Usai mengunjungi Rumah Adat Melayu, aku bergegas menuju pelataran sebelah barat. Di pelataran itu terdapat satu lagi rumah adat yang nampaknya lebih ramai dikunjungi oleh wisatawan dan masyarakat lokal terutama para pelajar.
Adalah Rumah Radakng yang merupakan rumah adat terpanjang di Indonesia. Panjangnya mencapai hampir 140 meter. Rumah Radakng ini dibangun untuk mengembangkan sekaligus melestarikan adat istiadat Suku Dayak di Kalimantan Barat.
Boleh dikatakan Rumah Radakng adalah landmark kedua Kota Pontianak setelah Tugu Khatulistiwa yang terletak di daerah Batu Layang.
Pemandangan di Rumah Radakng siang itu tampak didominasi oleh kehadiran para pelajar Sekolah Menengah Atas yang entah sedang mengerjakan tugas apa dari sekolahnya karena banyak diantara mereka duduk berkelompok dan sedang berdiskusi.
Di sisi lan tampak para wisatawan begitu ceria ketika mengenakan baju adat Dayak dan berpose di beberapa titik untuk diambil foto oleh sesama temannya.
Ketika aku menjadi begitu penasaran untuk mengetaui bagian dalam Rumah Radakng, maka aku mendapatkan kesempatan melongok ketika bercakap dengan tiga pria yang sedang mengeluarkan beberapa pot bunga dan meja dari dalam rumah. Tampaknya mereka sedang membereskan peralatan yang digunakan pasca event tertentu yang berlangsung di dalam Rumah Radakng.
“Tak ada apa-apa, Bang di dalam, hanya ruangan kosong saja mirip hall”, begitu dia menjelaskan dengan singkat kepadaku. Aku pun menyempatkan diri melongok sebentar untuk menghapus rasa penasaran. Ketiga pria itu pun tertawa memperhatikan tingkahku yang tak percaya dengan apa yang mereka katakan.
Ruangan itu memang hanya berebentuk ruangan kosong memanjang.
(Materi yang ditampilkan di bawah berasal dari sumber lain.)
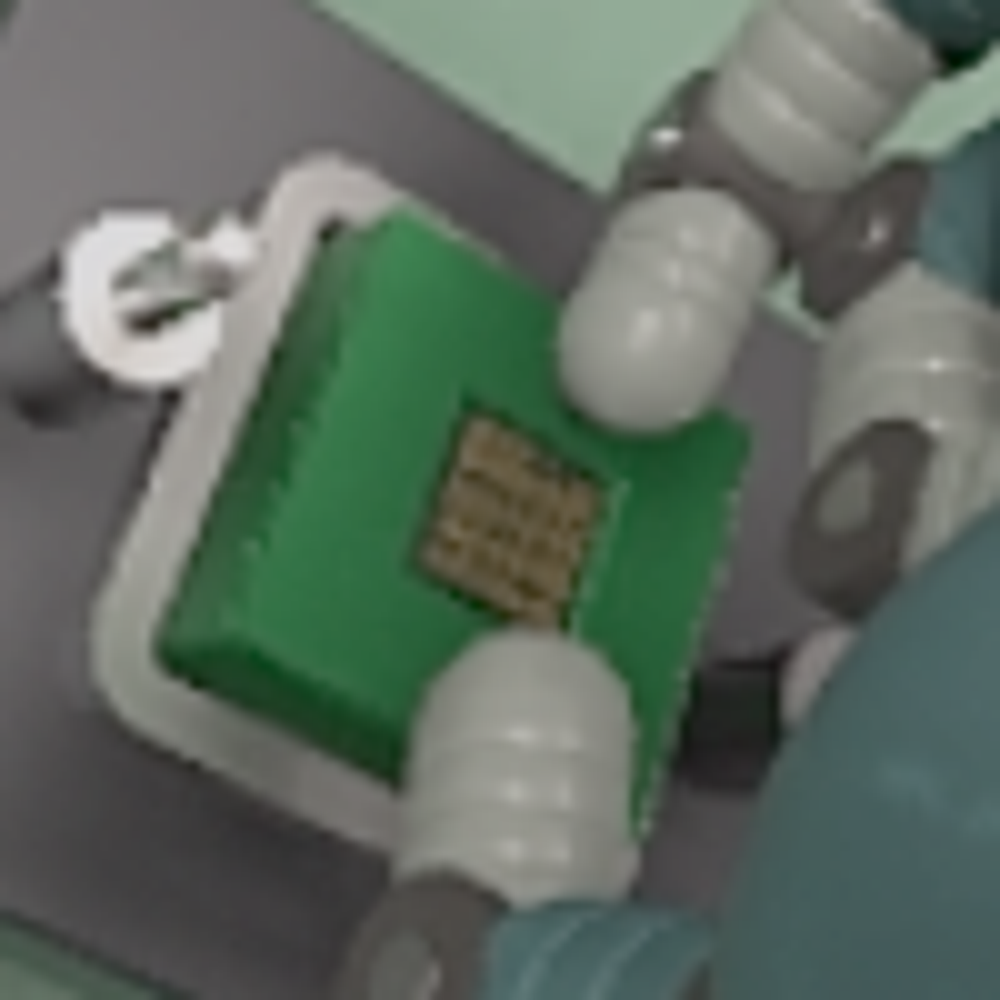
Adapun filosofi asli dari bentuk Rumah Radakng adalah apabila ada seorang anak yang sudah berumah tangga maka dia akan tinggal di ruangan berbeda dari orang tuanya dan dia akan dibuatkan ruangan yang bersambung dari rumah orang tuanya, begitu seterusnya hingga menyebabkan Rumah Radakng akan semakin panjang dengan kehadiran keluarga-keluarga baru karena ikatan pernikahan. Konon rumah sepanjang 138 meter ini bisa digunakan oleh 30 keluarga….Wah banyak juga ya.
Aku begitu gugup ketika harus menaiki tangga utama yang terbuat dari segelondong kayu utuh hanya dengan pegangan besi tunggal memanjang dari bawah ke atas di sepanjang tangga. Harus ekstra hati-hati menitinya karena kemungkinan jatuh bisa saja terjadi apabila aku lengah.





Sedangkan sculpture enam Burung Enggang menjadi ikon utama di halaman depan Rumah Radakng. Burung Enggang sendiri adalah burung yang dikeramatkan oleh Suku Dayak. Burung yang memiliki sebutan lain Burung Rangkong ini adalah lambang perdamaian dan persatuan bagi Suku Dayak. Suku Dayak menganggapnya sebagai panglima dari segala macam burung sehingga tak pelak burung ini bisa ditemukan di setiap sendi kehidupan masyarakat Dayak seperti pada patung, ukiran, pakaian, lukisan, interior rumah, monumen dan makam-makam suku Dayak.
Tentu mengunjungi Kompleks Perkampungan Budaya yang luasnya lebih dari empat hektar dengan cuaca kota yang panas bisa membuat kita kehausan. Tetapi tentu tak perlu khawatir karena tersedia kedai minuman yang terletak di kolong Rumah Radakng ini.
Jadi sehabis berkeliling kamu bisa menikmati minuman dingin di kedai tersebut.